Album Review: Daniel Bachman – Orange Co. Serenade

12inchToday we find ourselves in the sweat of Daniel Bachman’s newest work, Orange Co. Serenade, out on Asheville label, Bathetic Records. Known for its predilection to experimental music with a folk bent, Bachman sits nicely in their catalog of progressive musicians and has reached a new emotive level with Orange Co. Serenade. The ability to transcribe emotion into tangibly written characters is unable to compete with the level of reception the sense of hearing Bachman has afforded us. The LP is a great idiosyncratic look at the esotericism of this guitar player. His perception/mantra is now clearly stated: worry and heartbreak persist. Yet, let us not forget the faith in a return to blue skies and bountiful harvest.

Yes, desperation is a theme that runs deeply through the first track, “Blue Mass.” Perhaps it is the reverent song title or the eerie organ providing our introduction to the album. The second track, “Coming Home,” serves to demonstrate a Bachman’s connection to the/his past. His geographically Virginian roots beckon him home, and tantalize with acoustic instrumentation and abject lamentation. The slide on his Weissenborn stutters and stammers, echoing with vibrato through Appalachian hills. A drone keeps us planted as we march on, following our own echo. Track three is the “single” of Orange Co. Serende, appearing online in various video representations; rightly so. The track bounces happily along. The syncopated rhythm appears more dignified in an English fashion kind of way–think Led Zeppelin III.

The album continues along these familiar lines, toeing the line between classic and contemporary interpretations of American Primitive guitar from one of our youngest and brightest pickers. And as the album progressed, I began thinking more about the role music now plays in our culture, and then specifically through the lens of American Primitive guitar with its lengthy tracks, lack of vocals and dissonance that appear. What keeps instrumental guitar music out of the mainstream public’s hands? I feel as though the way we listen to music is partially to blame. Scrolling through Facebook, music blogs, soundclouds and bandcamps, 30 seconds is a lot of time to listen to a song I haven’t heard before. A minute is great. Two is lucky. A whole song? Doubt it. Songs paired down to 30 second clips reduce the song to advertisement levels of disposability. This is not news seeing as the advent of mp3s/iPods/mobile lives has led to a decrease in complete listenings yet an increase in the total availability of tunes and content.
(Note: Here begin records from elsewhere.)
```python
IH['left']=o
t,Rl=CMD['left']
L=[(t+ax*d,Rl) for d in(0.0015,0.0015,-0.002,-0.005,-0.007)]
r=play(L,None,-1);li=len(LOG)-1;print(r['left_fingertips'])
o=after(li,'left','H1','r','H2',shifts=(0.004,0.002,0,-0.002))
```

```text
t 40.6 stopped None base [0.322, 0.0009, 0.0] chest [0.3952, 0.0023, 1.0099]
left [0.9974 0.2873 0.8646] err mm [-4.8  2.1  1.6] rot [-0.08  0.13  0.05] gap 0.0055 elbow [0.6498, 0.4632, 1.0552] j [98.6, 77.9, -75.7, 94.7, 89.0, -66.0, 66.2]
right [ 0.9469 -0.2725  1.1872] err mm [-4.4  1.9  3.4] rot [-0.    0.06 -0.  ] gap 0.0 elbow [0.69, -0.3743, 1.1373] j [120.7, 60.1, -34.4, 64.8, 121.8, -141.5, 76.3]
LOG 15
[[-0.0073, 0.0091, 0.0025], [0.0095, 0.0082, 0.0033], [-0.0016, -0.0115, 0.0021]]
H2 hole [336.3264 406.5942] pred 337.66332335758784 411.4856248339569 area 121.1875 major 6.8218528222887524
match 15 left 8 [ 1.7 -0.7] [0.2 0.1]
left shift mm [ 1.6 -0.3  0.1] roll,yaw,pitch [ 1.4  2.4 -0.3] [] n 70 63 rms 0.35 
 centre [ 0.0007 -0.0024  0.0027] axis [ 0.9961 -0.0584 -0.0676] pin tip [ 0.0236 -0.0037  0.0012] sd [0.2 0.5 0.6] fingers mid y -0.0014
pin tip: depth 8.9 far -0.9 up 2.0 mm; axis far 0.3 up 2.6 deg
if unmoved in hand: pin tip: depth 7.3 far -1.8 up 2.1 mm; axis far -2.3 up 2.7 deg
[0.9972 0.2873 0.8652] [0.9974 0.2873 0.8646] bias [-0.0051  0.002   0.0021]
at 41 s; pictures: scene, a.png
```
Like a novel, a pop song contains a narrative arc complete with an intro, verse, chorus, and bridge. Tension is built and then finally released through a final chorus and huge hook. Instrumental guitar music rarely follows this trajectory. Certain phrases are repeated and motifs resonate throughout, but through the repetition come mutations and unique timbres and accidental syncopation. The songs accumulate maturity as the player feels out the territory and begins moving forward with surer steps based around a paradoxical sense of improvisation. Like a character developing through a story, instrumental riffing develops, oftentimes contextually into something different, meaning that a riff may begin to mean one thing, but when vocals are taken away we begin to listen more closely as we hear the riff again and suddenly acquire a different interpretation of the riff in context of time and how it hits us. Without lyrics we are given the unique/foreign/special opportunity to sit and think, letting our own imagination do some necessary stretching. God forbid we sit patiently and arrive at our own conclusions rather than being told what the answer is. Let us not waste more time without checking our instagrams. Do not be fooled into thinking that thinking is bad. Do not be fooled into thinking that thinking is not productive.¬†Learn about your inner clock and ask questions to which you don’t know the answer.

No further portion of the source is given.